認知症高齢者の心理①
混乱と焦燥感
認知機能が低下すると、本人が理解した状況と現実が異なるという事態に直面します。
例えば、家に向かって歩いているつもり(実際は逆方向に歩いているとしても)なのに、どんなに歩いても家に辿り着けないといった状況を想像すると、混乱して、どうしたら良いかわからなくなってしまうのではないでしょうか。
あるいは大切な物(例えば、財布や預金通帳、家のカギ等)を探しているのに、どんなに探しても見つからない場合には、焦り(焦燥感)を感じるのではないでしょうか。

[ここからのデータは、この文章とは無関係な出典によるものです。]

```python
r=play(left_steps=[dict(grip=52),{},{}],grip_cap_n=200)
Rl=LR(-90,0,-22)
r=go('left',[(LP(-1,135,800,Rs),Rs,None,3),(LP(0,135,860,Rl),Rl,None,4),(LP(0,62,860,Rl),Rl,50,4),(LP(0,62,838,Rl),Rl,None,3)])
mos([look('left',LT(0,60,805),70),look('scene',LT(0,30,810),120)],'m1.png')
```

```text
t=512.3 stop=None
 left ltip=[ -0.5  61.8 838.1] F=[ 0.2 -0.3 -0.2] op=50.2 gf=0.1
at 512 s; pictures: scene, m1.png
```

現実の状況認知に困難をきたしている認知症高齢者は、常にこのような混乱や焦燥感を感じやすい状況にあると考えられます。
不安感とストレス
混乱や焦燥感が継続すると、不安感につながります。朝起きてみると、自分は自宅にいたつもりなのに、全く知らない場所だったとしたら、そして知らない人たちが繰り返し親しげに話しかけてきたら(実際は自宅であったり、家族であったりするのですが)、最初はわけがわからなくなって混乱し、その後、とても不安な気持ちになるでしょう。このような不安感の継続は、大きなストレスにつながっていく可能性があります。
孤独感・不快感・被害感
自分自身が認知した状況と、現実に自分が置かれている状況が異なるという状況が続き、混乱や焦燥感、不安感やストレスを感じ続けていると、自分が周囲の人と異なっているという気持ちに陥ります。

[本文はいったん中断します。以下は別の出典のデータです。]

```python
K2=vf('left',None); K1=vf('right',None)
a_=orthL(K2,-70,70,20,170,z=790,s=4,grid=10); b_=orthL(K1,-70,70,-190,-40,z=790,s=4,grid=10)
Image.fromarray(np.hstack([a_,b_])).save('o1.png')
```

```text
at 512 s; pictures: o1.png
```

自分は全く知らない場所にいると思っているのに、周囲の人がそのことを否定し、「ここがあなたの家でしょ」というような反応をとり続けると、周囲の人たちのことが信じられなくなると同時に、孤独感を感じるようになることが推測できます。
さらに、周囲の人たちが自分をだまそうとしているというような被害感や不快感を持ってしまうこともあるかもしれません。
あるいは本人は家に帰ろうとしているにも関わらず、周囲の人が言葉や行動で止めさせようとしたら、とても不快な気持になり、家に帰らせてくれないという被害感につながると考えられます。
自分のほうが間違っているかもしれないと思っている場合でも、周囲の人が頭ごなしに否定したり、強圧的に指示したりというような接し方をすると、孤独感や不快感、被害感を感じるようになっていくと考えられます。